On the January 11 Morning Joe, Chris Matthews defended his statement on the show two days earlier that "the reason [Hillary Clinton is] a U.S. senator, the reason she's a candidate for president, the reason she may be a front-runner is her husband messed around," saying that his statement was an "assessment of history," not an "opinion." But on the January 9 Morning Joe, Matthews said that Clinton "didn't win there [her Senate seat in New York] on her merits. She won because everybody felt, 'My God, this woman stood up under humiliation,' right? That's what happened."
Discussing a recent campaign event during which Sen. Hillary Rodham Clinton's voice broke as she talked about why she is seeking the presidency, Robert Novak wrote that "only the naive can believe Clinton was not artfully playing for sympathy from her sisters." Novak's remarks echoed other media figures who characterized Clinton's emotional moment as "pretend" or not "genuine" or "calculated."
Discussing a recent campaign event during which Sen.

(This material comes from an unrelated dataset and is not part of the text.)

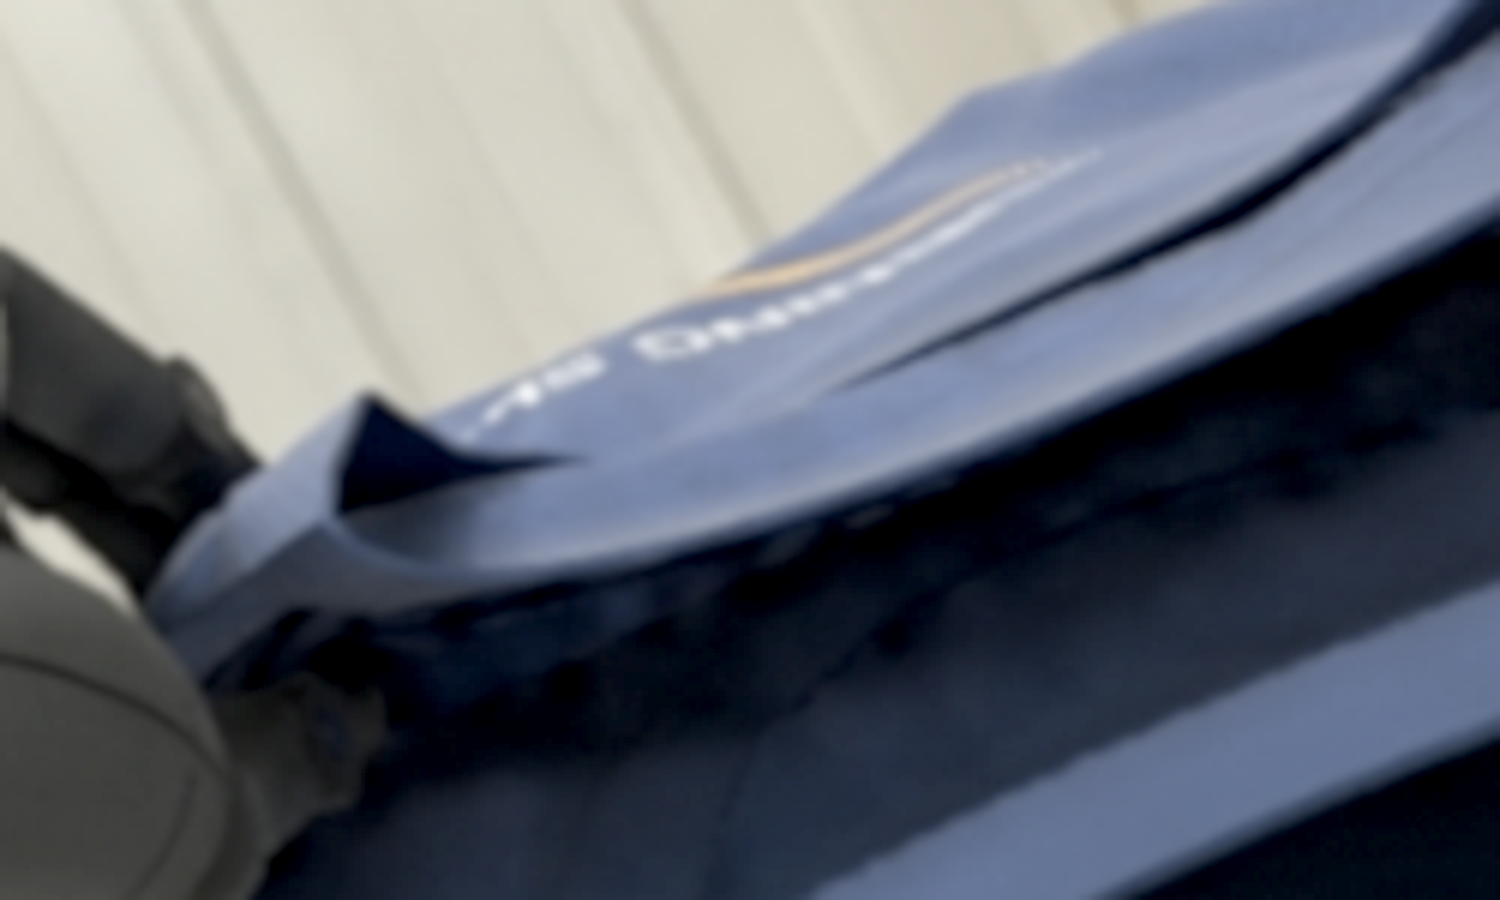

Hillary Clinton's voice broke while answering a question from the audience, several media figures have baselessly claimed that Clinton's actions were not "genuine" or were "pretend," including Glenn Beck, who said of the incident, "Hillary Clinton isn't just running for president, but she's also making a run for the best actress nomination." Michelle Malkin wrote that "[a]nyone who believes Hillary spontaneously teared up and got emotional on the campaign trail has been in a coma the last three decades."
William Kristol attributed Sen. Hillary Rodham Clinton's victory in the New Hampshire Democratic primary to "the tears," saying, "She pretended to cry; the women liked it." He added, "The women were sorry for her, and she won." Kristol is one of several media figures who described Clinton's actions as "calculated," reviving a characterization frequently made by the media that Clinton is "calculating."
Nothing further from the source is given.